До встречи с домом «бабушки» Розанов вообще не видел в жизни гармонии, благообразия, доброты. Мир был для него не Космосом (от греческого глагола «украшать»), а Безобразием, хаосом. «Мне совершенно было непонятно, зачем все живут и зачем я живу, что такое и зачем вообще жизнь? — такая проклятая, тупая и совершенно никому не нужная. Думать, думать и думать (философствовать, „О понимании“) — этого всегда хотелось, это „летело“: но что творится, в области действия или вообще „жизни“, — хаос, мучение и проклятие. И вдруг я встретил этот домик в 4 окошечка, подле Введения (церковь, Елец), где было все благородно. В первый раз в жизни я увидел благородных людей и благородную жизнь … Я был удивлен. Моя „новая философия“, уже не „понимания“, а „жизни“ — началась с великого удивления…» (139).

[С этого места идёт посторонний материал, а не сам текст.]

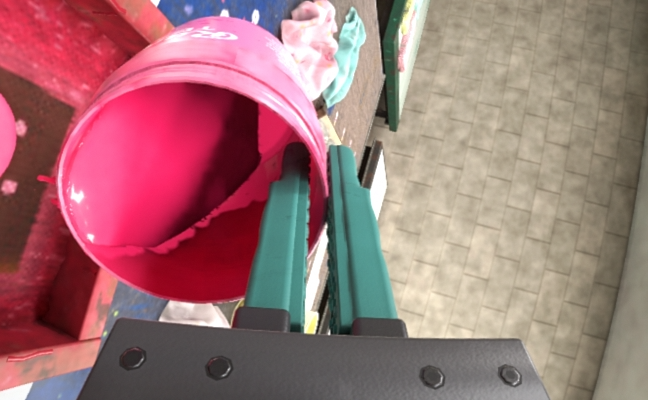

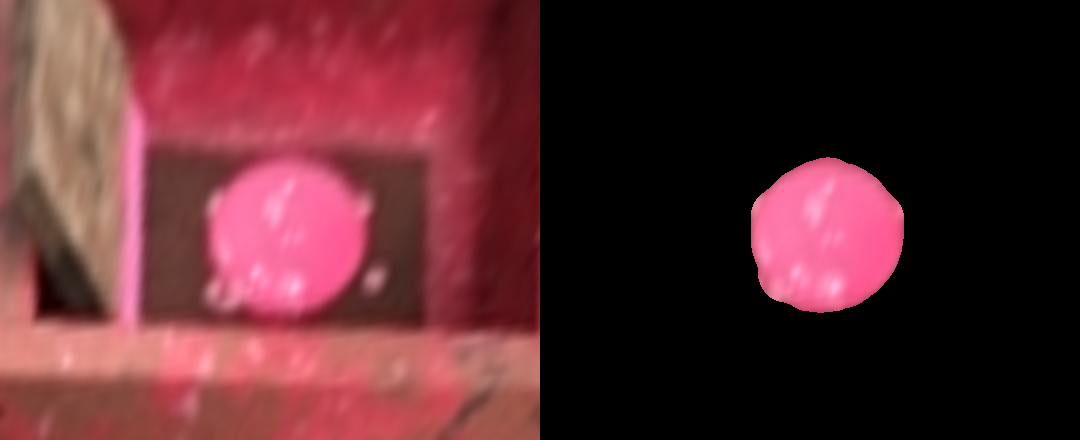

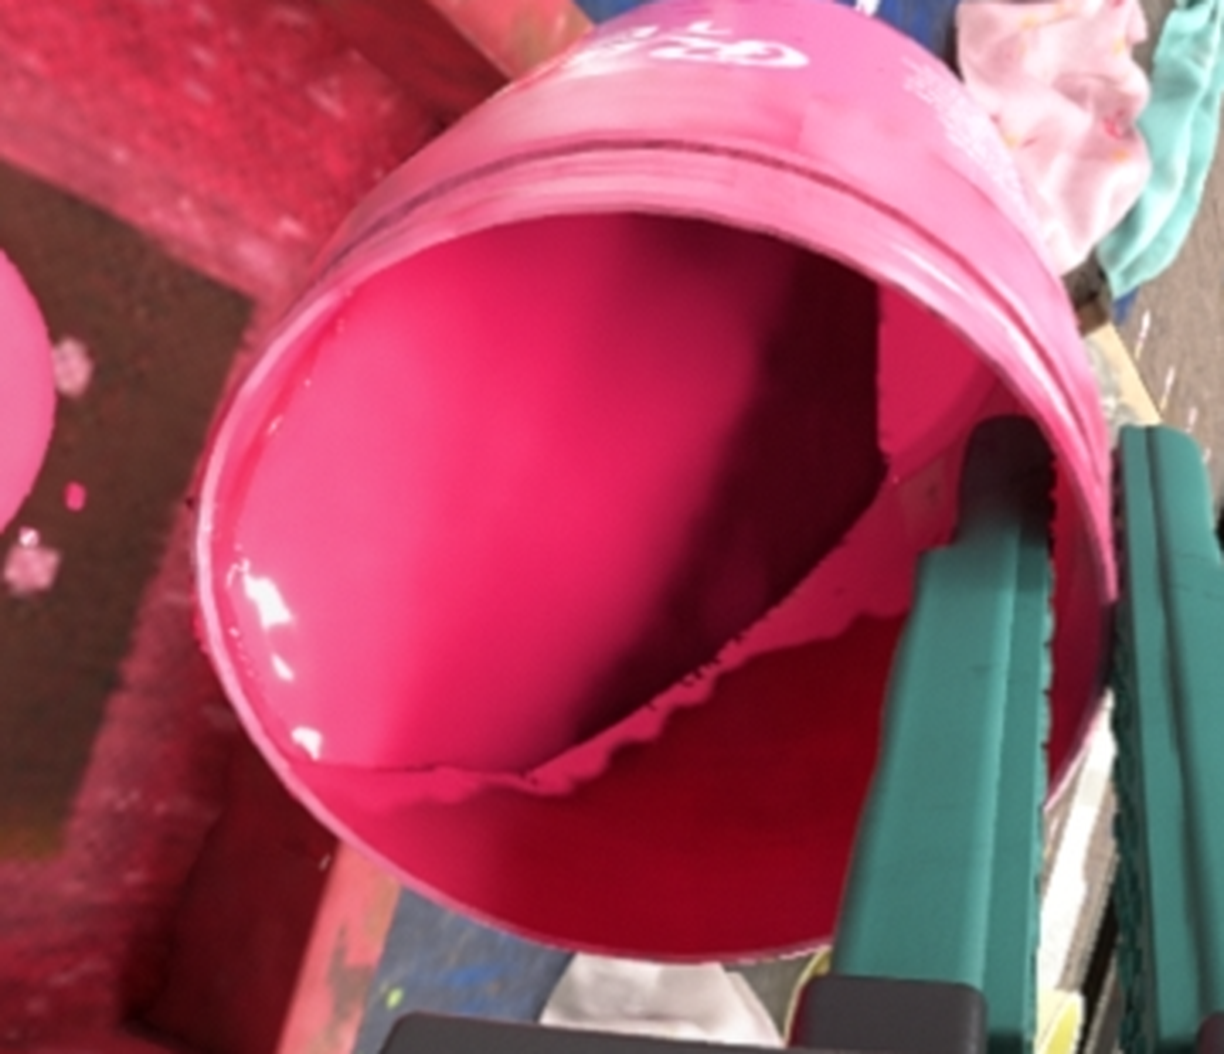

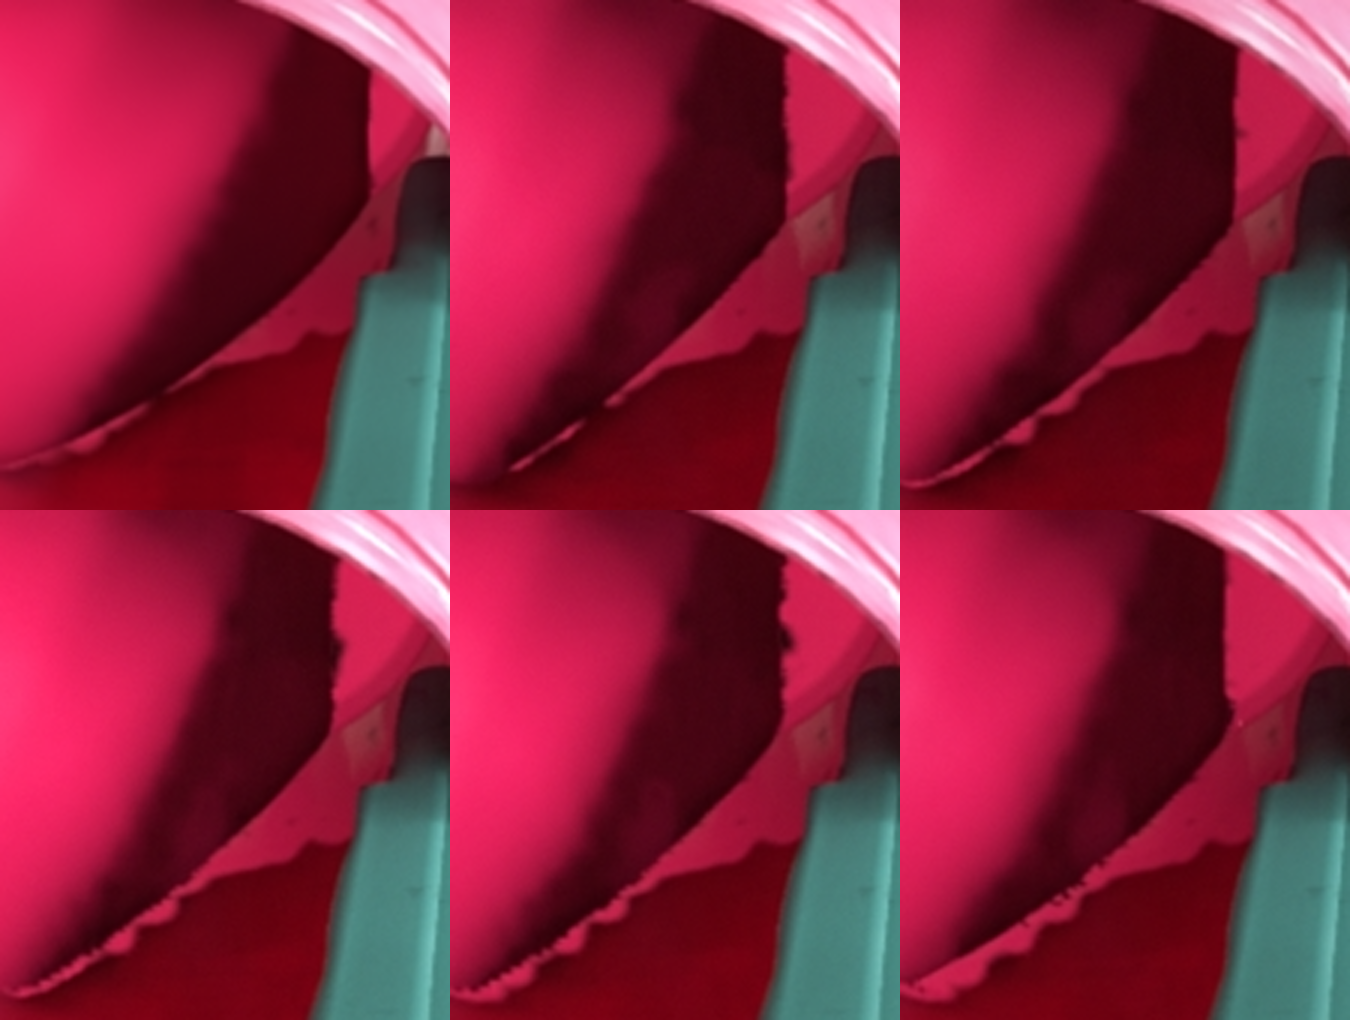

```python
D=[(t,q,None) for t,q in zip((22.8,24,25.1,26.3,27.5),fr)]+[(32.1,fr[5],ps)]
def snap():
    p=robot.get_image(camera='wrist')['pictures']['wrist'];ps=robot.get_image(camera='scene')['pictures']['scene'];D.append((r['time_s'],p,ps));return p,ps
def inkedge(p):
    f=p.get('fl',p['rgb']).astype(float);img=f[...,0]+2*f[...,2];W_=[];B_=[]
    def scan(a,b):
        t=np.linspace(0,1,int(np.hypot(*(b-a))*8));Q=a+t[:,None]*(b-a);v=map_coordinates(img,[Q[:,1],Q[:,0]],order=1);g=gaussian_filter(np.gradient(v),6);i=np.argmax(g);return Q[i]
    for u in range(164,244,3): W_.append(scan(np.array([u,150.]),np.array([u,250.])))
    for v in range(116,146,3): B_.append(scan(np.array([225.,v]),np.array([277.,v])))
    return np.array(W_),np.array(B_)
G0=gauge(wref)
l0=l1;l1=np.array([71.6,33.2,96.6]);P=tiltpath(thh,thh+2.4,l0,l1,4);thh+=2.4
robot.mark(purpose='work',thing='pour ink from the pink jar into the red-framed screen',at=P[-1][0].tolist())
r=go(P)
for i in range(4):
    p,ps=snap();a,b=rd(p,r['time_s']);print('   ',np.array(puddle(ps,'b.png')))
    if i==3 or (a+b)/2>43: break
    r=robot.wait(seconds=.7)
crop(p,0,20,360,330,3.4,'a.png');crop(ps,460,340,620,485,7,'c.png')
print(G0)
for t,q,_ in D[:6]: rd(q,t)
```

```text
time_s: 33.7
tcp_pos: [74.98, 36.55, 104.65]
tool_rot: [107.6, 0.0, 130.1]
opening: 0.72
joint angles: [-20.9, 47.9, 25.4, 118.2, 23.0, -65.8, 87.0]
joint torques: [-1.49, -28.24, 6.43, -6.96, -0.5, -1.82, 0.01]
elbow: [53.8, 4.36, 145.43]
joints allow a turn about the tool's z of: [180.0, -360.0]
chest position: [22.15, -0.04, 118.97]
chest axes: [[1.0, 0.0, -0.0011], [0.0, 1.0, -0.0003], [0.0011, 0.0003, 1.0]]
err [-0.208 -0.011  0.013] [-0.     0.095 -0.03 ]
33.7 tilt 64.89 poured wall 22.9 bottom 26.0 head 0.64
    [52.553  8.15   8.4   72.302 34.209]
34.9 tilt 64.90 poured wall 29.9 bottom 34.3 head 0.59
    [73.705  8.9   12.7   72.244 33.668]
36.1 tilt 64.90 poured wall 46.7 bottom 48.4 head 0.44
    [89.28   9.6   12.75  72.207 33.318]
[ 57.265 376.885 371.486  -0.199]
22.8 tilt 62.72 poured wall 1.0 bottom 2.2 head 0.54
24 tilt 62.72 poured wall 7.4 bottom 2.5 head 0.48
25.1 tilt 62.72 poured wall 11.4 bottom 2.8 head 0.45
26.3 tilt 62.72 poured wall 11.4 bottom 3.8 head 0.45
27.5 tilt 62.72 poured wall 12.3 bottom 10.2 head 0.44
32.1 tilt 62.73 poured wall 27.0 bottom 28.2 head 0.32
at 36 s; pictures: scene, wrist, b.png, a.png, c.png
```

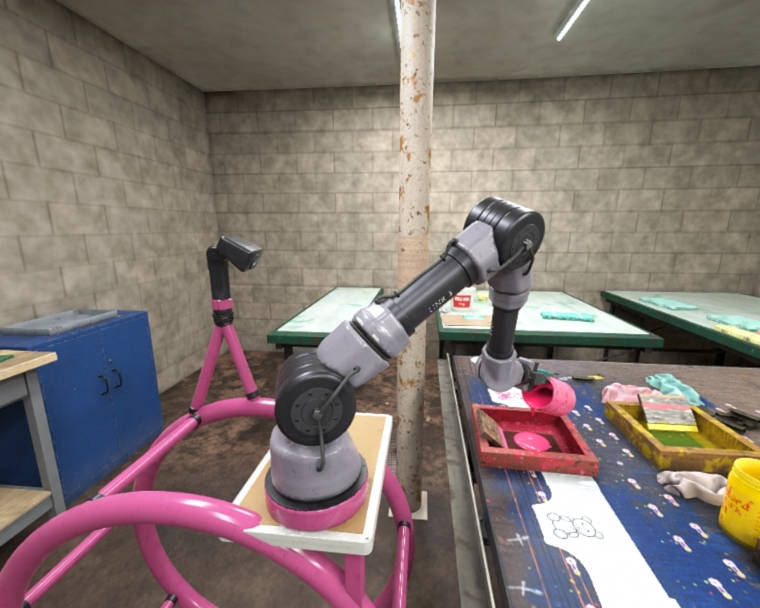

В трилогии Розанов вспоминает, что жизнь семьи Рудневых в Ельце была очень бедна, но никакой тоски и жалоб не было. И никто никого не обижал. Совсем не было «сердитости», без которой не стоит ни один русский дом. Не было и никакой зависти, «почему другой живет лучше», как то бывает во всяком русском доме. И он не переставал удивляться, как люди могут во всем нуждаться, «в судаке к обеду», «в дровах к 1-му числу» — и жить благородно и счастливо, жить с грустными воспоминаниями и быть счастливыми потому только, что никому не завидуют и ни перед кем не виноваты.
Сидя над кроватью больного «друга» в клинике, Василий Васильевич припомнил историю своей женитьбы и причину появления его антицерковных сочинений: «И она меня пожалела как сироту. И я пожалел ее как сироту (тогдашняя история). Оба мы были поруганы, унижены. Вот вся наша любовь. Церковь сказала „нет“. Я ей показал кукиш с маслом. Вот вся моя литература» (349).